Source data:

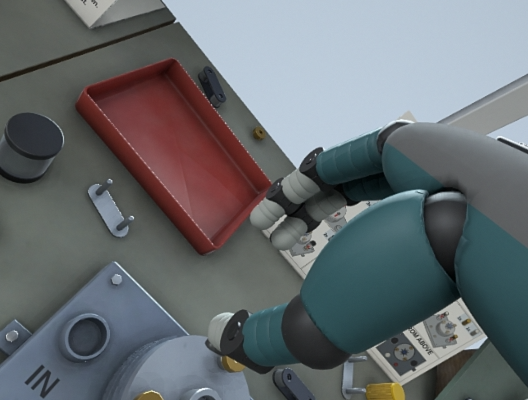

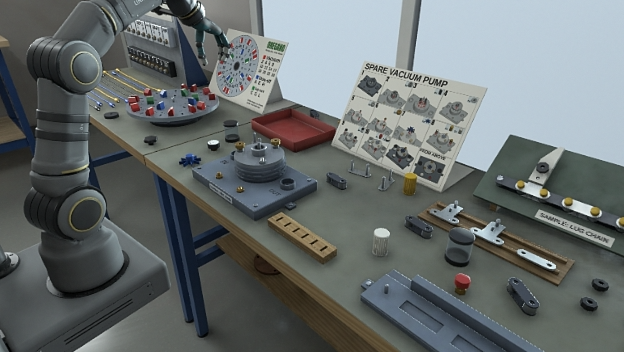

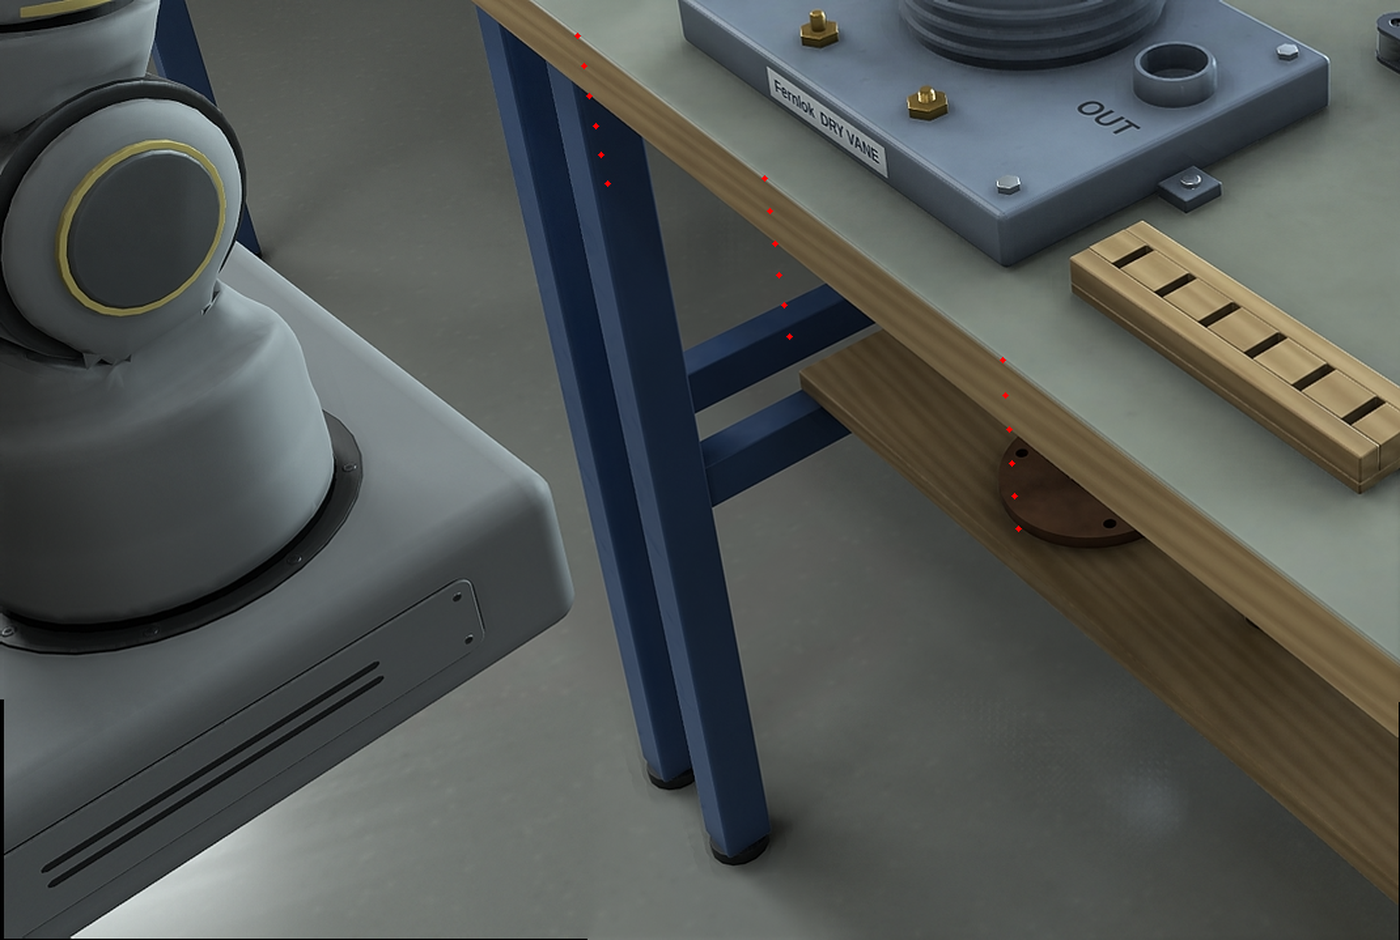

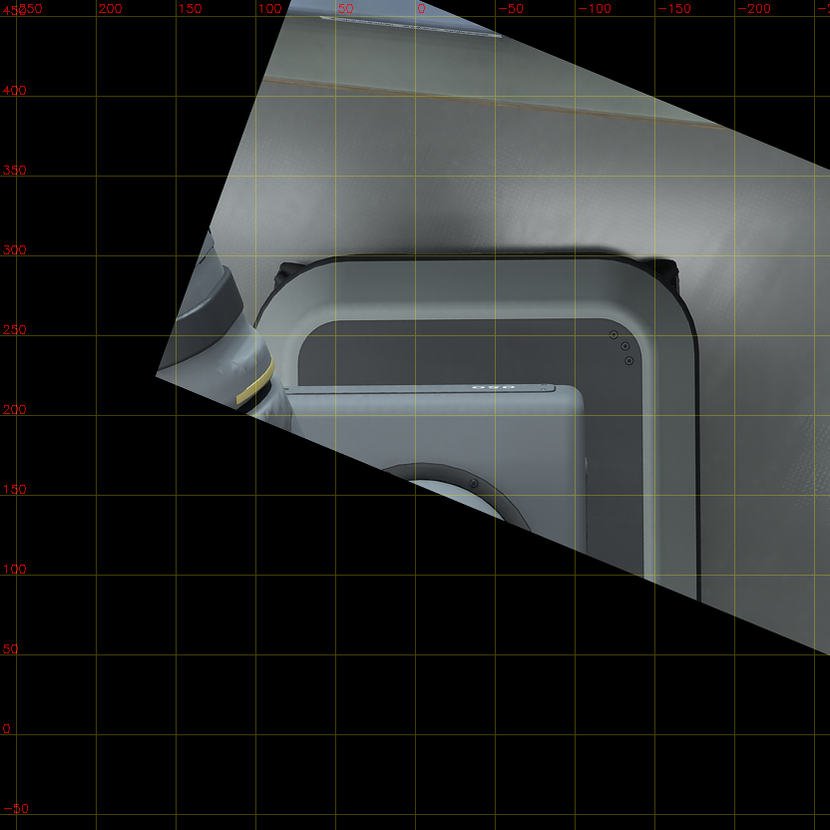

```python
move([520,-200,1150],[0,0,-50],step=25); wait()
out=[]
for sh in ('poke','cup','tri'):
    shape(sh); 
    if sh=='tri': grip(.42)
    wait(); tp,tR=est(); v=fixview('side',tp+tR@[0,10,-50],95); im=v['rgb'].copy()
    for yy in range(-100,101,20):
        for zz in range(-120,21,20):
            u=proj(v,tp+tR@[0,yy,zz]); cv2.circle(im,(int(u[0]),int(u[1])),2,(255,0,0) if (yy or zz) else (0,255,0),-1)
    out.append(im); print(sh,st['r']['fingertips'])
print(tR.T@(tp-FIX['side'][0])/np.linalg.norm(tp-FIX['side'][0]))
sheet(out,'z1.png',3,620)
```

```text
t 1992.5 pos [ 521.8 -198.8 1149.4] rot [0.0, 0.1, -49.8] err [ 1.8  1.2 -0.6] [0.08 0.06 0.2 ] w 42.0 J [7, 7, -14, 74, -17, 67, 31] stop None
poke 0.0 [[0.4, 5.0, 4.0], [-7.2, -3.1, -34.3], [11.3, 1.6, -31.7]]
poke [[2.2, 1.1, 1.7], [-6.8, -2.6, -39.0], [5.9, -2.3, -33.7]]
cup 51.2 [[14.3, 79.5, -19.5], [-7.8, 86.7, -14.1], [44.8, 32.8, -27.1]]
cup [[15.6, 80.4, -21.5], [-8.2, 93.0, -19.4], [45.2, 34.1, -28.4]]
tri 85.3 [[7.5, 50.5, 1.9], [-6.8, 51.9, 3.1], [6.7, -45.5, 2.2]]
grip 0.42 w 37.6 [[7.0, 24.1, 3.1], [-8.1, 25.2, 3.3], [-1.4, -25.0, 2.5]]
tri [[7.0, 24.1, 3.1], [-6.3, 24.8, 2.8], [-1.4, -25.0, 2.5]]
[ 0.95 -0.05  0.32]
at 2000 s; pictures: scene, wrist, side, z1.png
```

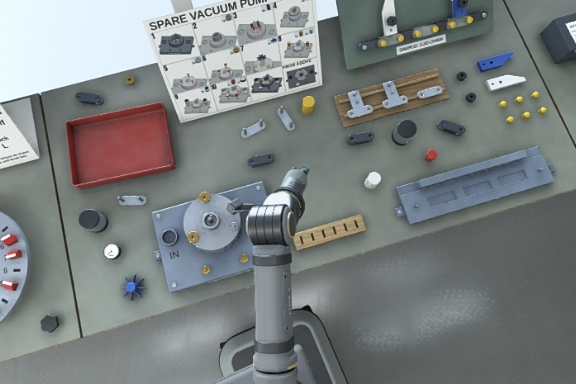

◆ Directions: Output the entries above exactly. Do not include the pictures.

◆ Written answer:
```python
move([520,-200,1150],[0,0,-50],step=25); wait()
out=[]
for sh in ('poke','cup','tri'):
    shape(sh); 
    if sh=='tri': grip(.42)
    wait(); tp,tR=est(); v=fixview('side',tp+tR@[0,10,-50],95); im=v['rgb'].copy()
    for yy in range(-100,101,20):
        for zz in range(-120,21,20):
            u=proj(v,tp+tR@[0,yy,zz]); cv2.circle(im,(int(u[0]),int(u[1])),2,(255,0,0) if (yy or zz) else (0,255,0),-1)
    out.append(im); print(sh,st['r']['fingertips'])
print(tR.T@(tp-FIX['side'][0])/np.linalg.norm(tp-FIX['side'][0]))
sheet(out,'z1.png',3,620)
```

```text
t 1992.5 pos [ 521.8 -198.8 1149.4] rot [0.0, 0.1, -49.8] err [ 1.8  1.2 -0.6] [0.08 0.06 0.2 ] w 42.0 J [7, 7, -14, 74, -17, 67, 31] stop None
poke 0.0 [[0.4, 5.0, 4.0], [-7.2, -3.1, -34.3], [11.3, 1.6, -31.7]]
poke [[2.2, 1.1, 1.7], [-6.8, -2.6, -39.0], [5.9, -2.3, -33.7]]
cup 51.2 [[14.3, 79.5, -19.5], [-7.8, 86.7, -14.1], [44.8, 32.8, -27.1]]
cup [[15.6, 80.4, -21.5], [-8.2, 93.0, -19.4], [45.2, 34.1, -28.4]]
tri 85.3 [[7.5, 50.5, 1.9], [-6.8, 51.9, 3.1], [6.7, -45.5, 2.2]]
grip 0.42 w 37.6 [[7.0, 24.1, 3.1], [-8.1, 25.2, 3.3], [-1.4, -25.0, 2.5]]
tri [[7.0, 24.1, 3.1], [-6.3, 24.8, 2.8], [-1.4, -25.0, 2.5]]
[ 0.95 -0.05  0.32]
at 2000 s; pictures: scene, wrist, side, z1.png
```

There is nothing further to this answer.